Vlot van Oranje
In mijn tijd was ik Rensenbrink en mijn oranje shirtje met zwarte leeuw vervulde mij iedere keer met trots. Zo’n oversized shirt met lange mouwen, waarin je vrij onnavolgbare passeerbewegingen kon uitvoeren. Op het veldje aan de overkant speelden we de wedstrijden na en de wereld lag aan onze kicksen. Hongerig vroeg in de ochtend naar de radio luisteren over de jongens. En ja, ze hadden het weer geflikt. En nu? Moet een Hans van Breukelen onze aanstaande bondscoach gaan benaderen? Een beetje vent zegt dan geheid nee en dus zal Oranje zich moeten gaan bezinnen; of ze voor volk en vaderland willen gaan spelen, of voor kleinzielige egotrippers vriendschappelijk in de marge hun wedstrijdjes verplicht moeten blijven invullen. Want hoe nog dit tij te keren? Waar onze veldspelers in weelde achter die bal aan moeten gaan rennen.
Ook in het echte Oranje spelen ‘kwesties’ en dan heb ik het niet over de sponsoring. Als BFF van het Argentijnse presidentiele stel profileert men zich zonder schaamte in gelijke weelde. Okay, ook in de pampa is door het parallel uitgevoerd neoliberalisme de armoede gestaag gegroeid. De koningin spreekt dezelfde taal dus wat dat aangaat weer wel begrijpelijk. Maar de gewetensvraag dringt zich op; welk paspoort ze het meest dierbaar houdt? Met de beste maatjes zijn, beantwoord ze die vraag zelf. Tenminste met dat geen verkeerd woord over het macabere feit, van de eerste politieke gevangene sinds de junta. Macaber omdat het verleden door Macri is gereduceerd tot een vervelende ‘kwestie’, waar hij de cijfers niet zo van belang meer vindt. Door zich zo trendmatig louter te richten op de toekomst, kleineert hij de dolle moeders in zekere mate. Maar ze zijn BFF en dan kom je daar met echt gegronde kritiek niet meer tussen. Dergelijke disbalans in politieke macht ontrolt zich voor onze ogen en dat doet wat.
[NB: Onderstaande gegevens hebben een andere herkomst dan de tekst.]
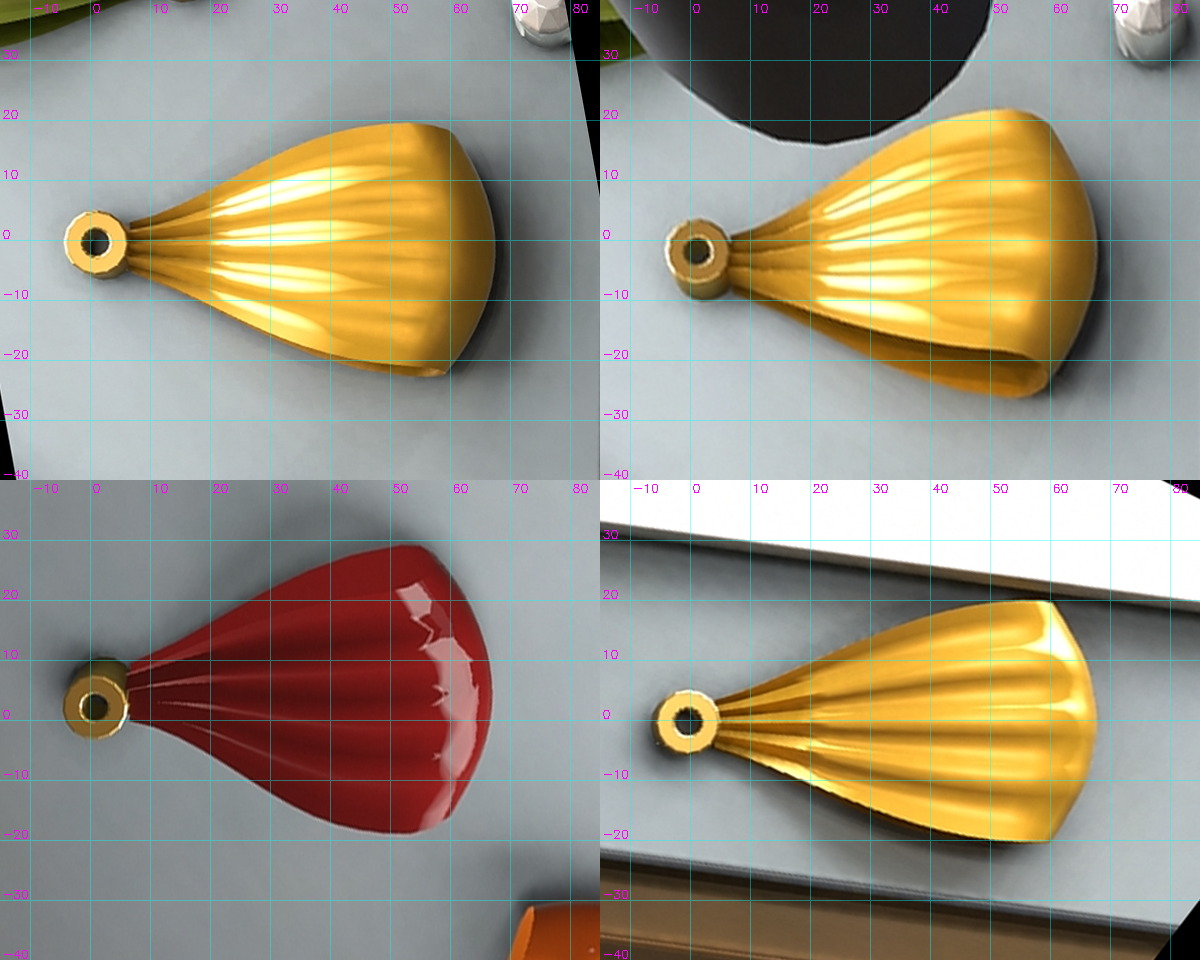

Wie moet Oranje nou nog vlot trekken wanneer het zelf tot dit roerloze vlot is verworden? Want dat er hier ingegrepen moet worden, staat als een paal boven water. Je moet er toch niet aan denken; dat dat vlot ons Fort gaat worden? Het zal een erg grote kunstenaar moeten zijn. Een baltovernaar die ons met creatieve hand, desnoods van God, leidt uit de waanzin van het hier en nu. Gericault was zo’n bondcoach met oog voor schilderachtig detail bij uitstek. Zijn sportieve carrière duurde tot zijn drieëndertigste. Slechts drie schilderijen heeft hij ons laten zien. Maar met zijn vlot van Medusa opende hij de ogen van een heel volk. De Medusa was een Frans fregat dat met honderden kolonisten en militairen aan boord op weg was naar de Afrikaanse westkust. Door fouten van de scheepsleiding en gebreken in het schip en de uitrusting verging het. Een aantal opvarenden wist nog een vlot samen te stellen en dreef daarop dagenlang rond. Slechts een aantal mensen werd uiteindelijk gered en deed verslag van de ramp. Gericault verbeeldde de toestand op het vlot in een enorm schilderij van ca. 2×5 meter. Hij interviewde de overlevenden, bouwde het vlot na en bestudeerde de lichamen van lijken en zelfs afgehakte ledematen. Het schilderij werd in 1819 op de Salon vertoond, nadat de titel was gewijzigd in het vlot. Omdat het schilderij als een maatschappijkritisch stuk werd begrepen (men gaf de regering de schuld voor het vergaan van het schip).
Wie moet onze Gericault worden? Het maakt mij echt niet meer uit of ie uit het buitenland moet komen. We hebben er maar eentje nodig.